B. Specific Causation:
a. The target of a climate-related UNFSA action might argue that
climate change is caused by a multitude of anthropogenic sources,
and thus, any specific harm cannot be attributable to a specific
Party, even a large greenhouse emitting State such as the United
States.
b. This may prove to be an imposing barrier to actions for damages.
i. However, this argument wouldn’t be that germane in cases
where a Party was only seeking a commitment by the
targeted Party to fulfill its “duty to cooperate” under the treaty
by enacting effective conservation measures
1. This is an obligation that inheres purely by the fact
that a State is a Party to the agreement, irrespective
of their overall contribution to the problem.
c.
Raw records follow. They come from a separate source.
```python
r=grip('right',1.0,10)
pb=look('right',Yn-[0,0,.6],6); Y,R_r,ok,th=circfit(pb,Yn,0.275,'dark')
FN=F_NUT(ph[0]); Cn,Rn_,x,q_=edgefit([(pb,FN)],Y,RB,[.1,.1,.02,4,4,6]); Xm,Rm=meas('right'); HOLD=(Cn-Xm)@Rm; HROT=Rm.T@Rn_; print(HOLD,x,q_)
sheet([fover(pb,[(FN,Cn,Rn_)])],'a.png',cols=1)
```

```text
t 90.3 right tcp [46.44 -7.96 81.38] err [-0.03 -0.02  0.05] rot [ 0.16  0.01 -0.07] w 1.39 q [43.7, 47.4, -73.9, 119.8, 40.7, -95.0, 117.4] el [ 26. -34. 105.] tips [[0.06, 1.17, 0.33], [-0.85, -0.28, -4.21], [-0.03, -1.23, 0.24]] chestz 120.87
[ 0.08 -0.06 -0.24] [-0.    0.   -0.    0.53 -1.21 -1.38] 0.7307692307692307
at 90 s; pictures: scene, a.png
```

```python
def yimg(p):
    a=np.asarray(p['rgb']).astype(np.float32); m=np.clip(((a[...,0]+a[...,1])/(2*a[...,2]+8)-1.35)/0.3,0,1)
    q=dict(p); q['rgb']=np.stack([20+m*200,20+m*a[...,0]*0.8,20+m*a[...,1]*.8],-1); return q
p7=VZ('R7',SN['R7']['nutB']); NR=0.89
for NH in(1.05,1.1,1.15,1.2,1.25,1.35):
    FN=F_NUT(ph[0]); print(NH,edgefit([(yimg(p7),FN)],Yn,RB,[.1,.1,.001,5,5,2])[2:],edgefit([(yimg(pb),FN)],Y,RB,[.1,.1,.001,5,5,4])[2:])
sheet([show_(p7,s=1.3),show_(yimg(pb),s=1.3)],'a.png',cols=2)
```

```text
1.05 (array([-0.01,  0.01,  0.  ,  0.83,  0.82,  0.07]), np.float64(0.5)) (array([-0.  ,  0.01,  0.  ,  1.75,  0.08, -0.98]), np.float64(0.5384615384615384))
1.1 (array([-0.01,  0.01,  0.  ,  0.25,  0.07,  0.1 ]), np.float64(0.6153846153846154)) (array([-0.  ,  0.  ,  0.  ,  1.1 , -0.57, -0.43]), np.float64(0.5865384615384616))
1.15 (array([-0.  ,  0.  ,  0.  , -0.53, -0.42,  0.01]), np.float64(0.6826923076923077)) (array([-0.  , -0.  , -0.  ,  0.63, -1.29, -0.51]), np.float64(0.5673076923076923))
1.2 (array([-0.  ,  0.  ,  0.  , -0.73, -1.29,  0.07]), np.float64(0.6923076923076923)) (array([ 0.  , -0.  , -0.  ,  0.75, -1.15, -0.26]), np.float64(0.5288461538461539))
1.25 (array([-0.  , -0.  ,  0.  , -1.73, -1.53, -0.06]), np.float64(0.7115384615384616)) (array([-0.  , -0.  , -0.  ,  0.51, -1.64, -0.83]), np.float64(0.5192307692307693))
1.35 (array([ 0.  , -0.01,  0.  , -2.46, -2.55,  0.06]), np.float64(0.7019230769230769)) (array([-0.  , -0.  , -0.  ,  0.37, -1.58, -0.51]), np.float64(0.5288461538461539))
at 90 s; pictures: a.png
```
Reluctance of Dispute Resolution Bodies to Address Climate
Change.
i. Some domestic courts addressing climate change issues
have shown a reluctance to address the arcane scientific
issues associated with such issues;
1. Might be addressed by disputant Parties by opting for
a special arbitral panel provided for under the Law of
the Sea Convention/Fish Stocks for these cases
a. Special arbitral panels can hear cases, in
among other categories, those involving
8. fisheries or marine environmental issues
8
[SLIDE 10];
i. And special arbitral panels draw their
panelists from the Food and Agriculture
Organization, the United Nations
Environment Program and the
Intergovernmental Oceanographic
Commission, all of whom have experts
on the nexus of fisheries and climate
change [SLIDE 11];
1. And, notably, U.S. opted for
special arbitral panels under
UNFSA as its preferred dispute
resolution forum.
ii. A UNFSA dispute resolution panel might also be reluctant to
address issues that are far abreast of the primary focus of
the agreement, i.e. cooperation on the harvest of fish;
iii. UNFSA might be afraid to issue decisions that undercut their
legitimacy because a hegemon e.g. the U.S. might choose to
ignore its judgment
1. This may be have been the reason for the incredibly
tepid responses of the Inter-American Commission
and the World Heritage Committee
iv. Realpolitik
6. Conclusions
In a perfect world, the threat of climate change would be effectively
addressed through the international institutional responses developed in
the 1990s. Unfortunately, the specter of climate change looms larger now
than a decade ago, and the prospects for adequate responses within the
UNFCCC framework appear increasingly remote. Now more than ever,
those most vulnerable to the impacts of climate change must explore
alternatives that may finally galvanize the major greenhouse emitting
States into action. UNFSA is one option that deserves further exploration.